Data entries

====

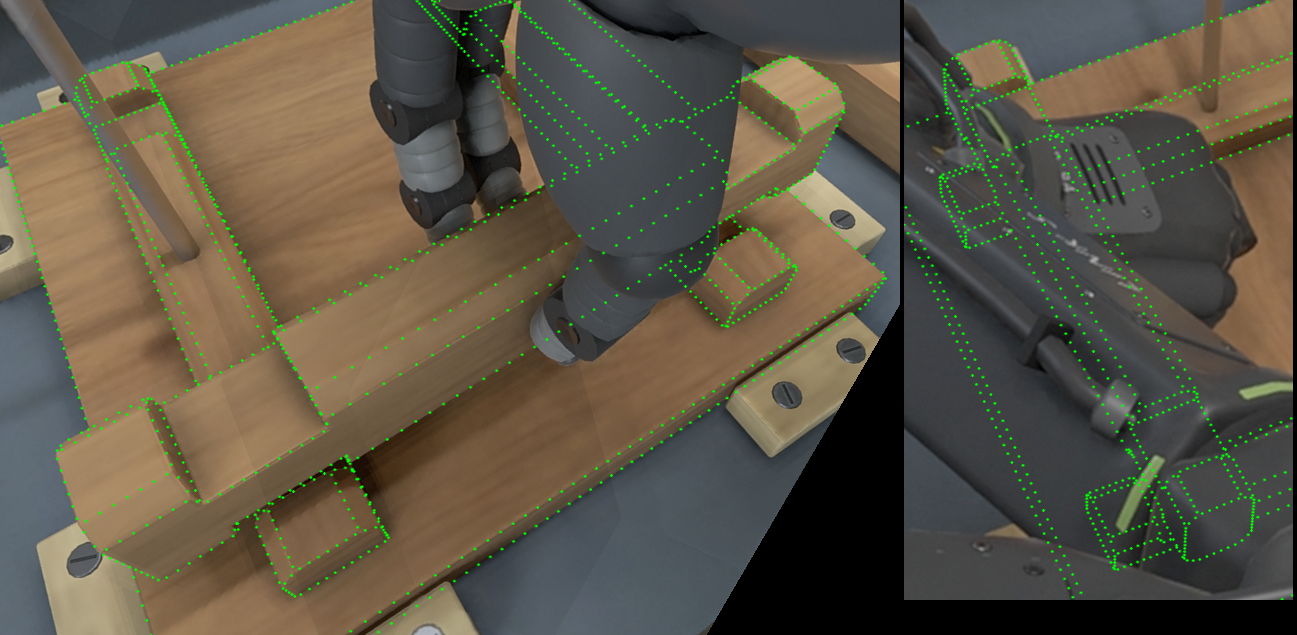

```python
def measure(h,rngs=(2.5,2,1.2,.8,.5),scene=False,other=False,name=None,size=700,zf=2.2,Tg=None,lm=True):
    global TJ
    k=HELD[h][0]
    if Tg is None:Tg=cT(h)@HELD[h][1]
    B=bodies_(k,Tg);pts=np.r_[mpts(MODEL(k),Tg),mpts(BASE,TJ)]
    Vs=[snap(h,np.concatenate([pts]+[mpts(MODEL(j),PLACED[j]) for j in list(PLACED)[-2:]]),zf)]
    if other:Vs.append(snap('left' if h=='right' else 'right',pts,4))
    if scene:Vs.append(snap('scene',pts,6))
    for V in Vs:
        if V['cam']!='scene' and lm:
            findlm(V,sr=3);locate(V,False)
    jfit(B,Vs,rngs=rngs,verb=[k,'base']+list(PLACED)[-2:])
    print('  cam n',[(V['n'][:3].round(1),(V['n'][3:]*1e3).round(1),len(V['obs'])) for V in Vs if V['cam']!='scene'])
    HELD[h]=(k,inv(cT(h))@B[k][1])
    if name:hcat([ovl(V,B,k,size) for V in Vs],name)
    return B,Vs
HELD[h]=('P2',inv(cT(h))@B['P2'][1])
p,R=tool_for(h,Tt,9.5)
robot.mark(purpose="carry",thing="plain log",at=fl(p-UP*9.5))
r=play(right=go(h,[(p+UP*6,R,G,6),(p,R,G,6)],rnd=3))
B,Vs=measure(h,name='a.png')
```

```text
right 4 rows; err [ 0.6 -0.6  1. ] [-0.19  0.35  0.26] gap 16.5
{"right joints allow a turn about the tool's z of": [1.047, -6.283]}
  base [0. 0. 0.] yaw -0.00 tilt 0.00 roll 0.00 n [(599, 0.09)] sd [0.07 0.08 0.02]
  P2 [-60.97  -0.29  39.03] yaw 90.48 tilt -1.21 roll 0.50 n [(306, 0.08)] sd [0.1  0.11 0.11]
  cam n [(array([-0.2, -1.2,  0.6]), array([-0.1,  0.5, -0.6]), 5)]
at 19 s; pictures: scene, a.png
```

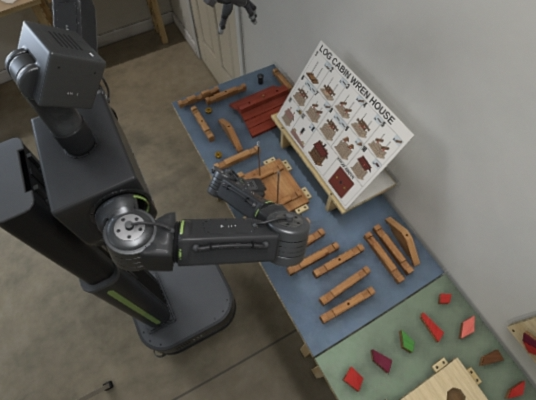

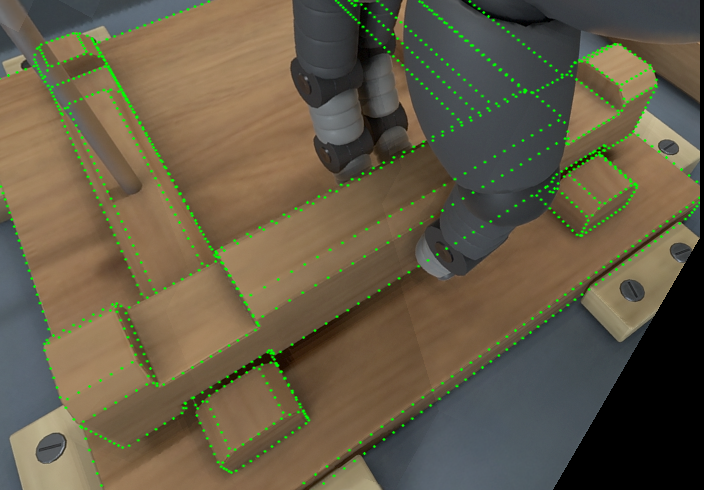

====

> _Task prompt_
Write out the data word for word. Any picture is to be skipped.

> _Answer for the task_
```python
def measure(h,rngs=(2.5,2,1.2,.8,.5),scene=False,other=False,name=None,size=700,zf=2.2,Tg=None,lm=True):
    global TJ
    k=HELD[h][0]
    if Tg is None:Tg=cT(h)@HELD[h][1]
    B=bodies_(k,Tg);pts=np.r_[mpts(MODEL(k),Tg),mpts(BASE,TJ)]
    Vs=[snap(h,np.concatenate([pts]+[mpts(MODEL(j),PLACED[j]) for j in list(PLACED)[-2:]]),zf)]
    if other:Vs.append(snap('left' if h=='right' else 'right',pts,4))
    if scene:Vs.append(snap('scene',pts,6))
    for V in Vs:
        if V['cam']!='scene' and lm:
            findlm(V,sr=3);locate(V,False)
    jfit(B,Vs,rngs=rngs,verb=[k,'base']+list(PLACED)[-2:])
    print('  cam n',[(V['n'][:3].round(1),(V['n'][3:]*1e3).round(1),len(V['obs'])) for V in Vs if V['cam']!='scene'])
    HELD[h]=(k,inv(cT(h))@B[k][1])
    if name:hcat([ovl(V,B,k,size) for V in Vs],name)
    return B,Vs
HELD[h]=('P2',inv(cT(h))@B['P2'][1])
p,R=tool_for(h,Tt,9.5)
robot.mark(purpose="carry",thing="plain log",at=fl(p-UP*9.5))
r=play(right=go(h,[(p+UP*6,R,G,6),(p,R,G,6)],rnd=3))
B,Vs=measure(h,name='a.png')
```

```text
right 4 rows; err [ 0.6 -0.6  1. ] [-0.19  0.35  0.26] gap 16.5
{"right joints allow a turn about the tool's z of": [1.047, -6.283]}
  base [0. 0. 0.] yaw -0.00 tilt 0.00 roll 0.00 n [(599, 0.09)] sd [0.07 0.08 0.02]
  P2 [-60.97  -0.29  39.03] yaw 90.48 tilt -1.21 roll 0.50 n [(306, 0.08)] sd [0.1  0.11 0.11]
  cam n [(array([-0.2, -1.2,  0.6]), array([-0.1,  0.5, -0.6]), 5)]
at 19 s; pictures: scene, a.png
```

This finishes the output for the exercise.